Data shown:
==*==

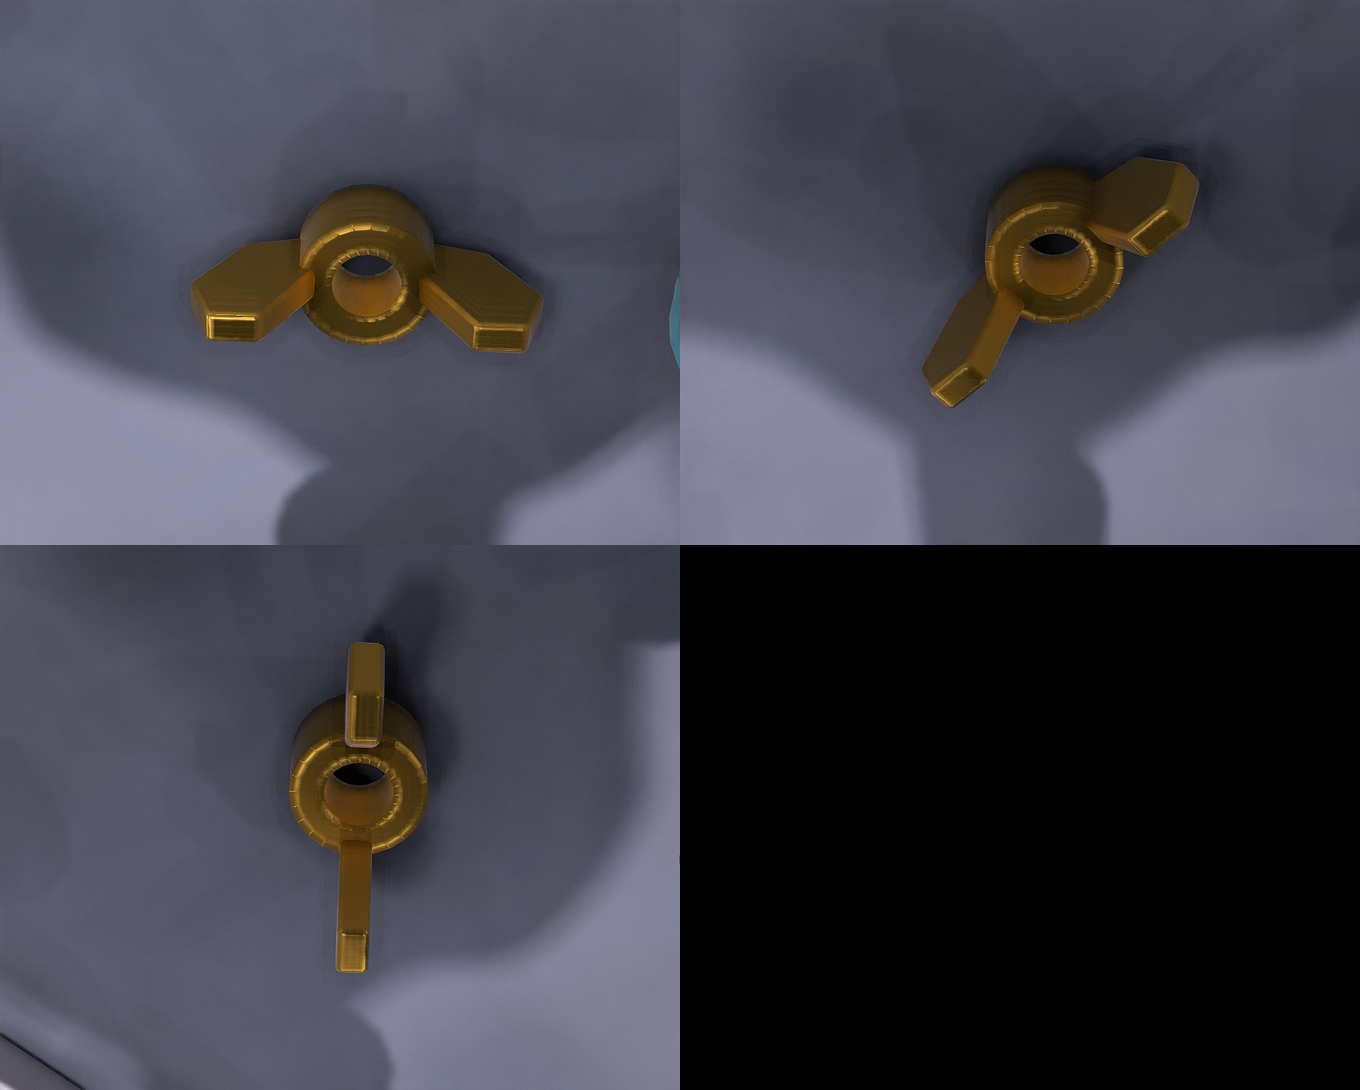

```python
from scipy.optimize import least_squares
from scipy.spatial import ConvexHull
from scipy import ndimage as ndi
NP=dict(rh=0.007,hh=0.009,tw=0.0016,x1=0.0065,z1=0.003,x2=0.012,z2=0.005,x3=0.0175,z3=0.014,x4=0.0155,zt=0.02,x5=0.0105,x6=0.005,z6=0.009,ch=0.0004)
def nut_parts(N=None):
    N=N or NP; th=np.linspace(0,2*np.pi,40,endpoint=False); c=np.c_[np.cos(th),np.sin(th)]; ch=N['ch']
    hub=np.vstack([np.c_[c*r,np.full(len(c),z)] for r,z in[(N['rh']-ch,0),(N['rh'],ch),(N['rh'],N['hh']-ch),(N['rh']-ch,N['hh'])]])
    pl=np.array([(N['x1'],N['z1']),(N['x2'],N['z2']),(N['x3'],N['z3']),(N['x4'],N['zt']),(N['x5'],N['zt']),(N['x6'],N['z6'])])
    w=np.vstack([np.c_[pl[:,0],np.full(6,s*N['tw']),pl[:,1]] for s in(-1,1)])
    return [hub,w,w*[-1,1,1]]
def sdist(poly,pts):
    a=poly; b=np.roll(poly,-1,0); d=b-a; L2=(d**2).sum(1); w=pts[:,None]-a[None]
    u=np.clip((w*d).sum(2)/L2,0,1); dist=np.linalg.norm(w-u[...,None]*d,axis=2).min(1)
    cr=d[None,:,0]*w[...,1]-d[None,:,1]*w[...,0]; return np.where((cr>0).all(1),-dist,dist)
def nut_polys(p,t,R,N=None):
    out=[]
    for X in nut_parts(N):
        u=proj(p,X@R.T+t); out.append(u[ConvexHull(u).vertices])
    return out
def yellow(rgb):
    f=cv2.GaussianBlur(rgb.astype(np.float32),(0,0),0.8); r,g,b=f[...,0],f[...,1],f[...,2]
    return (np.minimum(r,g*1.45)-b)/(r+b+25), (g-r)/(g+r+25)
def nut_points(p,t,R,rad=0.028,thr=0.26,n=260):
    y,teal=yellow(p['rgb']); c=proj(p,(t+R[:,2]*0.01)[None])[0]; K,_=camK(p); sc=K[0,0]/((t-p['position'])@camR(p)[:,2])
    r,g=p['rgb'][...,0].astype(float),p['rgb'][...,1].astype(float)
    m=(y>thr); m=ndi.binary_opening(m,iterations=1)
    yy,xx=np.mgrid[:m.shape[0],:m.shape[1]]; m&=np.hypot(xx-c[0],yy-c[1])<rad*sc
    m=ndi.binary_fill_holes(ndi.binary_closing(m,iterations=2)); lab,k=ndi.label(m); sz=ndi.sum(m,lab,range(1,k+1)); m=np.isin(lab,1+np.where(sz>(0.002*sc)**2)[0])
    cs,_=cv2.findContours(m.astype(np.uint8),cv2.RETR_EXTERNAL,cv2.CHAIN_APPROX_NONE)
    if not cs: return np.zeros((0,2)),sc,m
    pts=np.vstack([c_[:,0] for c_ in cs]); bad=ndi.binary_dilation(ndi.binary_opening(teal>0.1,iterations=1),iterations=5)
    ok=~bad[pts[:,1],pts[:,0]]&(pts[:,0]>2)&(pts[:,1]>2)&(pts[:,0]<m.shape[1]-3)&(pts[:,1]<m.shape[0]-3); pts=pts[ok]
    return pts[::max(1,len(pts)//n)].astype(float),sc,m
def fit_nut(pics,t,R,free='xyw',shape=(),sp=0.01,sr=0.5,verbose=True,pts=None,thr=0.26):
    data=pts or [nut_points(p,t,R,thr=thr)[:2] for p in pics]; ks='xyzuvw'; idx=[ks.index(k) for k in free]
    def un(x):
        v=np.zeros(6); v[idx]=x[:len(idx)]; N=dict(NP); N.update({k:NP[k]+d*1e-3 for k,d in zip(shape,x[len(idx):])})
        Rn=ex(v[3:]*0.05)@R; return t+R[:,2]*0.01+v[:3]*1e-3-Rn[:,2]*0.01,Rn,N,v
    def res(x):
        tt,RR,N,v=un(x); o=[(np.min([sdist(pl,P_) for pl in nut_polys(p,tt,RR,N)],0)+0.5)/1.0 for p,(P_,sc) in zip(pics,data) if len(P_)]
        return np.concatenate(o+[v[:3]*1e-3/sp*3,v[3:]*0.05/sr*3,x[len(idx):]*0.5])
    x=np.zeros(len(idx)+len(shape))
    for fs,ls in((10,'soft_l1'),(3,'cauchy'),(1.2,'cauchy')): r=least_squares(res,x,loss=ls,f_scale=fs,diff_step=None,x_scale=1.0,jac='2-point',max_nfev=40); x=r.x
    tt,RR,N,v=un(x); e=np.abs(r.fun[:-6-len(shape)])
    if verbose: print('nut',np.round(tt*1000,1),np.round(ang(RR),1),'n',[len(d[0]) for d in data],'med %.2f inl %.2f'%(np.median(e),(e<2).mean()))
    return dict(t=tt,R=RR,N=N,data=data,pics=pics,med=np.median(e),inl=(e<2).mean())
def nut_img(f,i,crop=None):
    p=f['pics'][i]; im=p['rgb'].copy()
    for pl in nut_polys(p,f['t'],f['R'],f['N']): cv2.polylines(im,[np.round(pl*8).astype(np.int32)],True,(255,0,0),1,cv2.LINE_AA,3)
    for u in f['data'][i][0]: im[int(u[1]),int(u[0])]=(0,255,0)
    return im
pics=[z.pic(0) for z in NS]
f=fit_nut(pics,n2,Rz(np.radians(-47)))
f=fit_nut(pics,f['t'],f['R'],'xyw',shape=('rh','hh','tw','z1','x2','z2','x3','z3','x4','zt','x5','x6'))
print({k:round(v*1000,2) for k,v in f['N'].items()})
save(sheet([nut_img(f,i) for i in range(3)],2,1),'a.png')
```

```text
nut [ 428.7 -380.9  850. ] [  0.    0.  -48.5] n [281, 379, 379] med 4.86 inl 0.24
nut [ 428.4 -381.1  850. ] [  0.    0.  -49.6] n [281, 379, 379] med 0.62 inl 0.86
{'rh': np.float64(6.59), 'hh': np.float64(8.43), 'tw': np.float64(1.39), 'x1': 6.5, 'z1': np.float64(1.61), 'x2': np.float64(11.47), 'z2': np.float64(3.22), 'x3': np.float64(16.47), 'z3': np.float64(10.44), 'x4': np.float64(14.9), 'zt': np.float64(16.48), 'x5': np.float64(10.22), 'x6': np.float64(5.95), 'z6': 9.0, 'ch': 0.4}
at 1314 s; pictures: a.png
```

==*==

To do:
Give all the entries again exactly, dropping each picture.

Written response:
```python
from scipy.optimize import least_squares
from scipy.spatial import ConvexHull
from scipy import ndimage as ndi
NP=dict(rh=0.007,hh=0.009,tw=0.0016,x1=0.0065,z1=0.003,x2=0.012,z2=0.005,x3=0.0175,z3=0.014,x4=0.0155,zt=0.02,x5=0.0105,x6=0.005,z6=0.009,ch=0.0004)
def nut_parts(N=None):
    N=N or NP; th=np.linspace(0,2*np.pi,40,endpoint=False); c=np.c_[np.cos(th),np.sin(th)]; ch=N['ch']
    hub=np.vstack([np.c_[c*r,np.full(len(c),z)] for r,z in[(N['rh']-ch,0),(N['rh'],ch),(N['rh'],N['hh']-ch),(N['rh']-ch,N['hh'])]])
    pl=np.array([(N['x1'],N['z1']),(N['x2'],N['z2']),(N['x3'],N['z3']),(N['x4'],N['zt']),(N['x5'],N['zt']),(N['x6'],N['z6'])])
    w=np.vstack([np.c_[pl[:,0],np.full(6,s*N['tw']),pl[:,1]] for s in(-1,1)])
    return [hub,w,w*[-1,1,1]]
def sdist(poly,pts):
    a=poly; b=np.roll(poly,-1,0); d=b-a; L2=(d**2).sum(1); w=pts[:,None]-a[None]
    u=np.clip((w*d).sum(2)/L2,0,1); dist=np.linalg.norm(w-u[...,None]*d,axis=2).min(1)
    cr=d[None,:,0]*w[...,1]-d[None,:,1]*w[...,0]; return np.where((cr>0).all(1),-dist,dist)
def nut_polys(p,t,R,N=None):
    out=[]
    for X in nut_parts(N):
        u=proj(p,X@R.T+t); out.append(u[ConvexHull(u).vertices])
    return out
def yellow(rgb):
    f=cv2.GaussianBlur(rgb.astype(np.float32),(0,0),0.8); r,g,b=f[...,0],f[...,1],f[...,2]
    return (np.minimum(r,g*1.45)-b)/(r+b+25), (g-r)/(g+r+25)
def nut_points(p,t,R,rad=0.028,thr=0.26,n=260):
    y,teal=yellow(p['rgb']); c=proj(p,(t+R[:,2]*0.01)[None])[0]; K,_=camK(p); sc=K[0,0]/((t-p['position'])@camR(p)[:,2])
    r,g=p['rgb'][...,0].astype(float),p['rgb'][...,1].astype(float)
    m=(y>thr); m=ndi.binary_opening(m,iterations=1)
    yy,xx=np.mgrid[:m.shape[0],:m.shape[1]]; m&=np.hypot(xx-c[0],yy-c[1])<rad*sc
    m=ndi.binary_fill_holes(ndi.binary_closing(m,iterations=2)); lab,k=ndi.label(m); sz=ndi.sum(m,lab,range(1,k+1)); m=np.isin(lab,1+np.where(sz>(0.002*sc)**2)[0])
    cs,_=cv2.findContours(m.astype(np.uint8),cv2.RETR_EXTERNAL,cv2.CHAIN_APPROX_NONE)
    if not cs: return np.zeros((0,2)),sc,m
    pts=np.vstack([c_[:,0] for c_ in cs]); bad=ndi.binary_dilation(ndi.binary_opening(teal>0.1,iterations=1),iterations=5)
    ok=~bad[pts[:,1],pts[:,0]]&(pts[:,0]>2)&(pts[:,1]>2)&(pts[:,0]<m.shape[1]-3)&(pts[:,1]<m.shape[0]-3); pts=pts[ok]
    return pts[::max(1,len(pts)//n)].astype(float),sc,m
def fit_nut(pics,t,R,free='xyw',shape=(),sp=0.01,sr=0.5,verbose=True,pts=None,thr=0.26):
    data=pts or [nut_points(p,t,R,thr=thr)[:2] for p in pics]; ks='xyzuvw'; idx=[ks.index(k) for k in free]
    def un(x):
        v=np.zeros(6); v[idx]=x[:len(idx)]; N=dict(NP); N.update({k:NP[k]+d*1e-3 for k,d in zip(shape,x[len(idx):])})
        Rn=ex(v[3:]*0.05)@R; return t+R[:,2]*0.01+v[:3]*1e-3-Rn[:,2]*0.01,Rn,N,v
    def res(x):
        tt,RR,N,v=un(x); o=[(np.min([sdist(pl,P_) for pl in nut_polys(p,tt,RR,N)],0)+0.5)/1.0 for p,(P_,sc) in zip(pics,data) if len(P_)]
        return np.concatenate(o+[v[:3]*1e-3/sp*3,v[3:]*0.05/sr*3,x[len(idx):]*0.5])
    x=np.zeros(len(idx)+len(shape))
    for fs,ls in((10,'soft_l1'),(3,'cauchy'),(1.2,'cauchy')): r=least_squares(res,x,loss=ls,f_scale=fs,diff_step=None,x_scale=1.0,jac='2-point',max_nfev=40); x=r.x
    tt,RR,N,v=un(x); e=np.abs(r.fun[:-6-len(shape)])
    if verbose: print('nut',np.round(tt*1000,1),np.round(ang(RR),1),'n',[len(d[0]) for d in data],'med %.2f inl %.2f'%(np.median(e),(e<2).mean()))
    return dict(t=tt,R=RR,N=N,data=data,pics=pics,med=np.median(e),inl=(e<2).mean())
def nut_img(f,i,crop=None):
    p=f['pics'][i]; im=p['rgb'].copy()
    for pl in nut_polys(p,f['t'],f['R'],f['N']): cv2.polylines(im,[np.round(pl*8).astype(np.int32)],True,(255,0,0),1,cv2.LINE_AA,3)
    for u in f['data'][i][0]: im[int(u[1]),int(u[0])]=(0,255,0)
    return im
pics=[z.pic(0) for z in NS]
f=fit_nut(pics,n2,Rz(np.radians(-47)))
f=fit_nut(pics,f['t'],f['R'],'xyw',shape=('rh','hh','tw','z1','x2','z2','x3','z3','x4','zt','x5','x6'))
print({k:round(v*1000,2) for k,v in f['N'].items()})
save(sheet([nut_img(f,i) for i in range(3)],2,1),'a.png')
```

```text
nut [ 428.7 -380.9  850. ] [  0.    0.  -48.5] n [281, 379, 379] med 4.86 inl 0.24
nut [ 428.4 -381.1  850. ] [  0.    0.  -49.6] n [281, 379, 379] med 0.62 inl 0.86
{'rh': np.float64(6.59), 'hh': np.float64(8.43), 'tw': np.float64(1.39), 'x1': 6.5, 'z1': np.float64(1.61), 'x2': np.float64(11.47), 'z2': np.float64(3.22), 'x3': np.float64(16.47), 'z3': np.float64(10.44), 'x4': np.float64(14.9), 'zt': np.float64(16.48), 'x5': np.float64(10.22), 'x6': np.float64(5.95), 'z6': 9.0, 'ch': 0.4}
at 1314 s; pictures: a.png
```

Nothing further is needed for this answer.